Enterprise architecture is critical to effective IT governance. EA establishes the baseline and target architectures and the transition plan and enforces these through the EA Board, who conducts technical reviews of proposed new IT projects, products, and standards. EA guides the organization to performance results, business-technology alignment, information sharing and accessibility, systems interoperability and component reuse, technology standardization and simplification, and security, including confidentiality, integrity, availability, and privacy. In short, EA ensures information transparency of business and technology to enhance organizational decision-making.
But what happens when organizational governance, whether EA governance or corporate boards, that is supposed to ensure transparency, does not?
The Wall Street Journal, 14 January 2008, reports “Why CEOs Need to Be Honest with Their Boards.”
“People who have spent time in corporate boardrooms say honest communication is often lacking between CEOs and their fellow directors. ‘Communication and transparency being a problem is more the rule rather than the exception.’”
Sometimes this makes headlines, such as when CEOs conduct activities without informing or getting permission from their directors, such as:
- Backdating stock options
- Holding merger and acquisition talks
- Trying to solve problems independently that need to be vetted
“‘Many times it’s the thing not said, or overly optimistic positioning that gets CEOs in trouble’…as leaders, they want to take charge and inspire confidence, even when things are turning sour. But that instinct can lead them to be less than forthcoming about problems—which can snowball into severe tensions with directors.”
CEOs who do not keep their board up-to-date do so at their own peril—“In 2006, 31.9% of CEOs who stepped down world-wide did so due to conflicts with the board…the forced departures were ‘nearly always because of transparency issues…[this leads to a] slow deterioration of trust, so the termination is generally packaged as a ‘loss of confidence.’”

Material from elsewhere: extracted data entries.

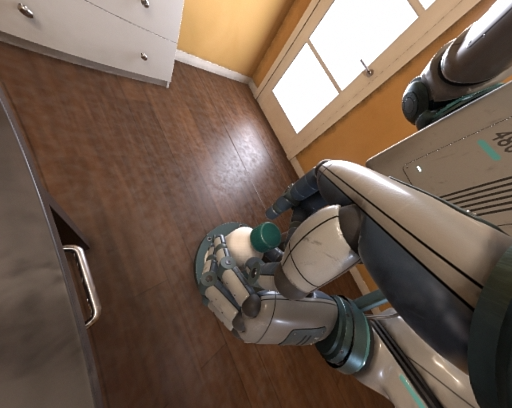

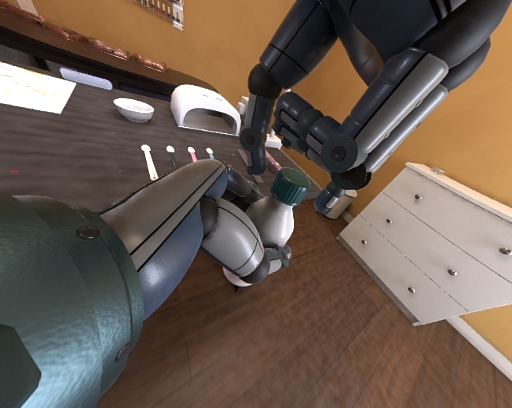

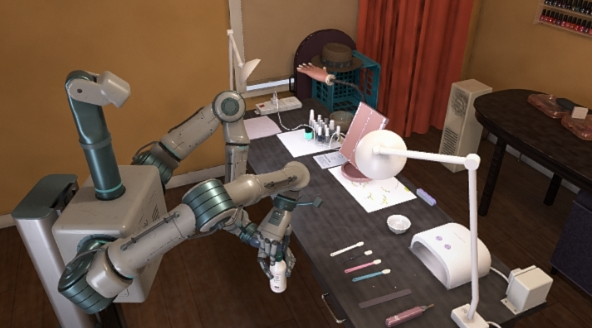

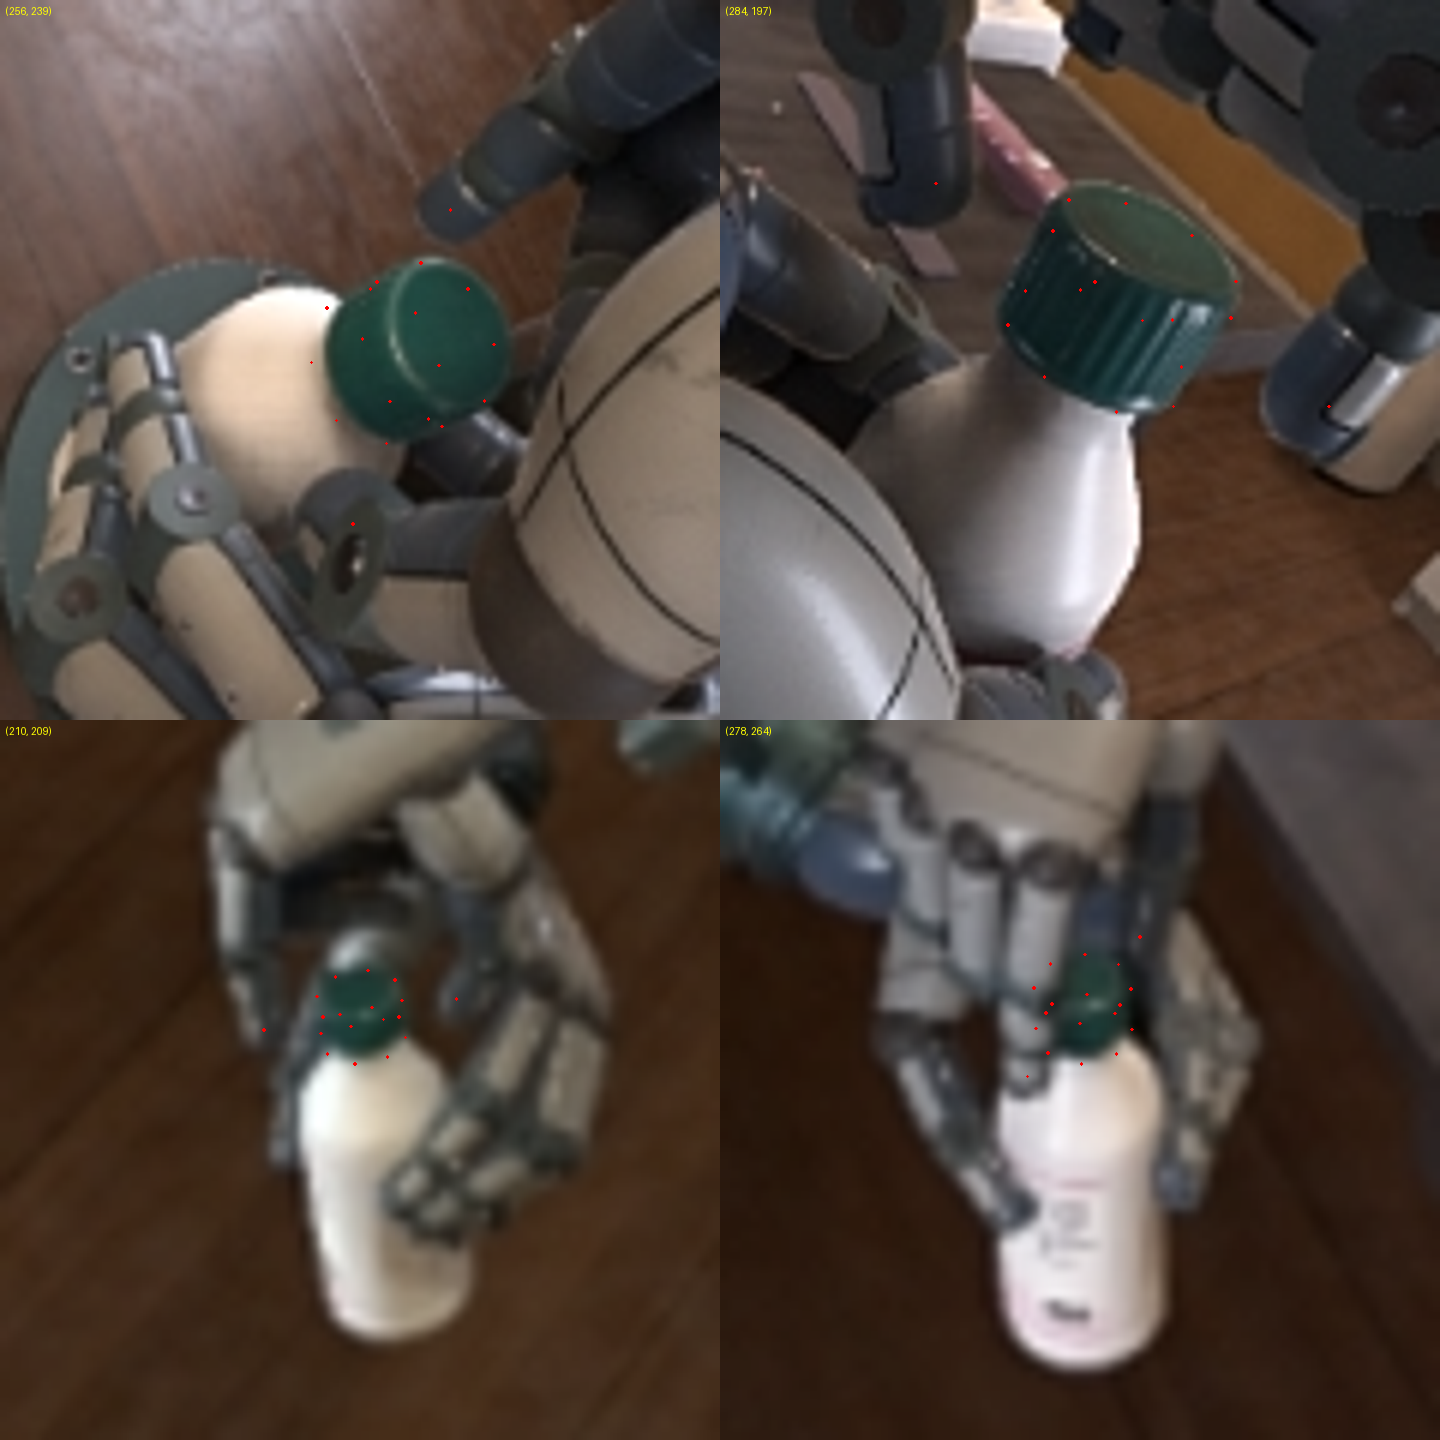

Things have definitely changed in the relationship between boards and CEOs─ “‘There used to be a bright, clear line: We, the management made the decision and they, the board, reviewed and approved those decisions”…that bright, clear line has gotten really fuzzy now.”
Why does the CEO resist this transparency with the board?
“It’s the CEO’s job to ‘put a good face on things to mobilize and drive the changes that any company needs going forward…this requires inspiring people and giving them confidence that if you only make this last push you will get there.” CEO’s don’t want to admit that things are not progressing as expected. They don’t want to concede that they don’t have all the answers.
What’s the lesson here for User-centric EA?
We can’t think that we have all the answers. Collaboration, vetting, and information transparency is critical to enabling better decision-making. Whether information transparency is coming from EA to business and technical information stakeholders or from the CEO to his board of directors, information transparency inspires trust and “breeds self-correcting behavior” (as the U.S. Coast Guard Commandant often reminds us). Hiding problems, being overly optimistic or self-reliant, or working in stealth are not the cornerstones for good enterprise governance. Rather, openness and frankness about program, projects, products, and plans (EA or otherwise) enables good governance. Hearing opposing points of views leads to better decision-making. Even if it is sometimes painful to hear or slows down the process some; a little enterprise introspection goes a long way to improving the end result.